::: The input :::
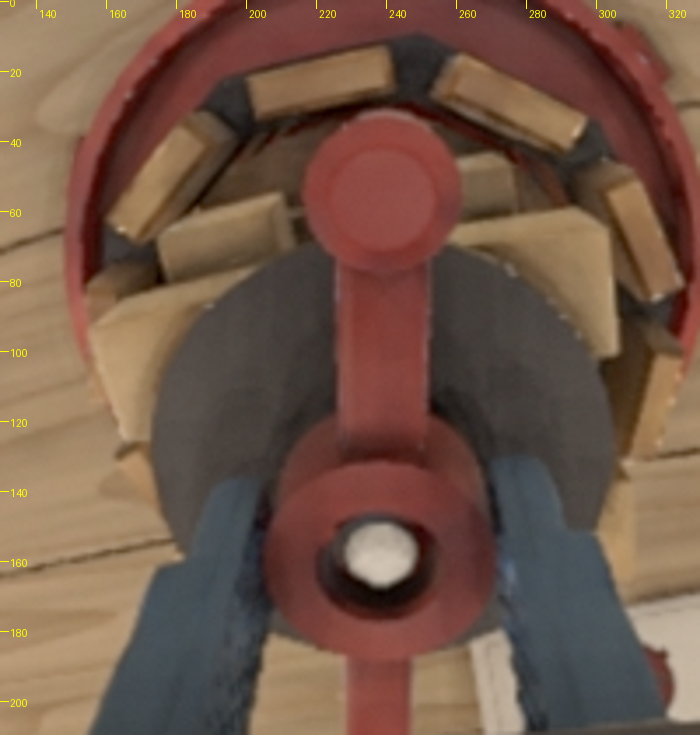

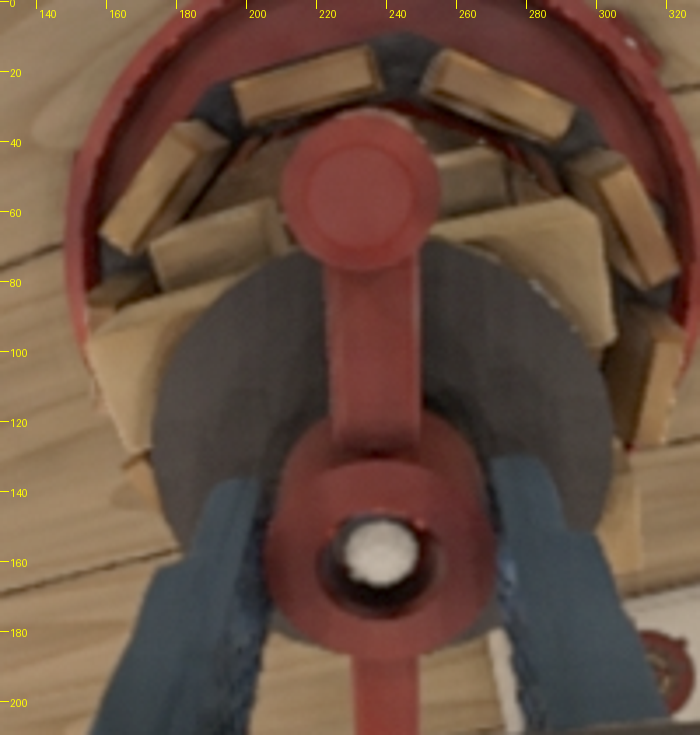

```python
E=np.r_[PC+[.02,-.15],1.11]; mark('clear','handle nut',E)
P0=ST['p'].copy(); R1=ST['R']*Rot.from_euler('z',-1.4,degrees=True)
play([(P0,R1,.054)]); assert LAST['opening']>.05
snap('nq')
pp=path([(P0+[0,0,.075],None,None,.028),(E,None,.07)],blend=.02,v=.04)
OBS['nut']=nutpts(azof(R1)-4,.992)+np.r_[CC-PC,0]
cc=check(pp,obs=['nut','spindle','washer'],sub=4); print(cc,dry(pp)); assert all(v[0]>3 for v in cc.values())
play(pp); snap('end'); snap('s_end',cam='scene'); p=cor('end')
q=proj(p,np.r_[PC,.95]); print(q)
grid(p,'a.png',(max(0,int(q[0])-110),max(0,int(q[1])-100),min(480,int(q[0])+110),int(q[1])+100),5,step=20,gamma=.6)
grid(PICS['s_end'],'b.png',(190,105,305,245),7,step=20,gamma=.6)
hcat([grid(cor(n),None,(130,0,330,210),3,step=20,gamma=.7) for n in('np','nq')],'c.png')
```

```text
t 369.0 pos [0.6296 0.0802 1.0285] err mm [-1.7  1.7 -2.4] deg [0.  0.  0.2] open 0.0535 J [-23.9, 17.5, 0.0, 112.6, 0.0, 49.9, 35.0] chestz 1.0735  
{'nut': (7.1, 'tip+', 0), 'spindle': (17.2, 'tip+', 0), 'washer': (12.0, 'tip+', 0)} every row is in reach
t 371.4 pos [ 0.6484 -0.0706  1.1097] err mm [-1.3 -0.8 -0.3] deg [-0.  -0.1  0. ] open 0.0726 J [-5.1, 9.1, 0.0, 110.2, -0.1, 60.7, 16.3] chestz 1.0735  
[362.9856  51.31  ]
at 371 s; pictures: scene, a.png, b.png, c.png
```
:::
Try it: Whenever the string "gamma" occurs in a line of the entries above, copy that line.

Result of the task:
grid(p,'a.png',(max(0,int(q[0])-110),max(0,int(q[1])-100),min(480,int(q[0])+110),int(q[1])+100),5,step=20,gamma=.6)
grid(PICS['s_end'],'b.png',(190,105,305,245),7,step=20,gamma=.6)
hcat([grid(cor(n),None,(130,0,330,210),3,step=20,gamma=.7) for n in('np','nq')],'c.png')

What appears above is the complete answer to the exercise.